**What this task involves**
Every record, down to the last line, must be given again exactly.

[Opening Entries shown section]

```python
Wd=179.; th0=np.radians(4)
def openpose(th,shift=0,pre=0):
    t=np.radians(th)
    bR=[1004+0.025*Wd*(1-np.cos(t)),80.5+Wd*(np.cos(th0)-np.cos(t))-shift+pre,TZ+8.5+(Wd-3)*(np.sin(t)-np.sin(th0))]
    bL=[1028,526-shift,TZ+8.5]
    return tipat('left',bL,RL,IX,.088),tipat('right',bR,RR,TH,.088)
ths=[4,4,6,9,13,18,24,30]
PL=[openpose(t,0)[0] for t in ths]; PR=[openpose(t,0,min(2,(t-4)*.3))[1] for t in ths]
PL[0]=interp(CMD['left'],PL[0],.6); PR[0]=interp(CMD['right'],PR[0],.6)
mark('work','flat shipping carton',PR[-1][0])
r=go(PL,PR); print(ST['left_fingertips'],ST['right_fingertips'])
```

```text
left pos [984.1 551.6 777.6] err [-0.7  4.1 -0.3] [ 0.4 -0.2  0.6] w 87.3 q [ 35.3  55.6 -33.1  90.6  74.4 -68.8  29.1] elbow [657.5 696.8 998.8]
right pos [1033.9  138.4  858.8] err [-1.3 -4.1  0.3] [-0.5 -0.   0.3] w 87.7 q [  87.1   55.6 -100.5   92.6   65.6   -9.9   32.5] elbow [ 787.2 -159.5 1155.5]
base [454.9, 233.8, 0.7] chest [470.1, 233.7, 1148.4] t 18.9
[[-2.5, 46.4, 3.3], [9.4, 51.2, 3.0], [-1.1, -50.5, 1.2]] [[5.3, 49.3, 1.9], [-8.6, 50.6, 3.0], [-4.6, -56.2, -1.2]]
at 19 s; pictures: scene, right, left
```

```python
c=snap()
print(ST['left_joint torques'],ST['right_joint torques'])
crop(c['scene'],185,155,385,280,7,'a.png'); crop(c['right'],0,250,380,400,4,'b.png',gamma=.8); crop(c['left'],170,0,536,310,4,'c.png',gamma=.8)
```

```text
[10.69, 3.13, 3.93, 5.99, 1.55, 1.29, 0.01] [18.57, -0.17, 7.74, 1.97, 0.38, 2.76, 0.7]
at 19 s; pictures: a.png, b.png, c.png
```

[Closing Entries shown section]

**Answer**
```python
Wd=179.; th0=np.radians(4)
def openpose(th,shift=0,pre=0):
    t=np.radians(th)
    bR=[1004+0.025*Wd*(1-np.cos(t)),80.5+Wd*(np.cos(th0)-np.cos(t))-shift+pre,TZ+8.5+(Wd-3)*(np.sin(t)-np.sin(th0))]
    bL=[1028,526-shift,TZ+8.5]
    return tipat('left',bL,RL,IX,.088),tipat('right',bR,RR,TH,.088)
ths=[4,4,6,9,13,18,24,30]
PL=[openpose(t,0)[0] for t in ths]; PR=[openpose(t,0,min(2,(t-4)*.3))[1] for t in ths]
PL[0]=interp(CMD['left'],PL[0],.6); PR[0]=interp(CMD['right'],PR[0],.6)
mark('work','flat shipping carton',PR[-1][0])
r=go(PL,PR); print(ST['left_fingertips'],ST['right_fingertips'])
```

```text
left pos [984.1 551.6 777.6] err [-0.7  4.1 -0.3] [ 0.4 -0.2  0.6] w 87.3 q [ 35.3  55.6 -33.1  90.6  74.4 -68.8  29.1] elbow [657.5 696.8 998.8]
right pos [1033.9  138.4  858.8] err [-1.3 -4.1  0.3] [-0.5 -0.   0.3] w 87.7 q [  87.1   55.6 -100.5   92.6   65.6   -9.9   32.5] elbow [ 787.2 -159.5 1155.5]
base [454.9, 233.8, 0.7] chest [470.1, 233.7, 1148.4] t 18.9
[[-2.5, 46.4, 3.3], [9.4, 51.2, 3.0], [-1.1, -50.5, 1.2]] [[5.3, 49.3, 1.9], [-8.6, 50.6, 3.0], [-4.6, -56.2, -1.2]]
at 19 s; pictures: scene, right, left
```

```python
c=snap()
print(ST['left_joint torques'],ST['right_joint torques'])
crop(c['scene'],185,155,385,280,7,'a.png'); crop(c['right'],0,250,380,400,4,'b.png',gamma=.8); crop(c['left'],170,0,536,310,4,'c.png',gamma=.8)
```

```text
[10.69, 3.13, 3.93, 5.99, 1.55, 1.29, 0.01] [18.57, -0.17, 7.74, 1.97, 0.38, 2.76, 0.7]
at 19 s; pictures: a.png, b.png, c.png
```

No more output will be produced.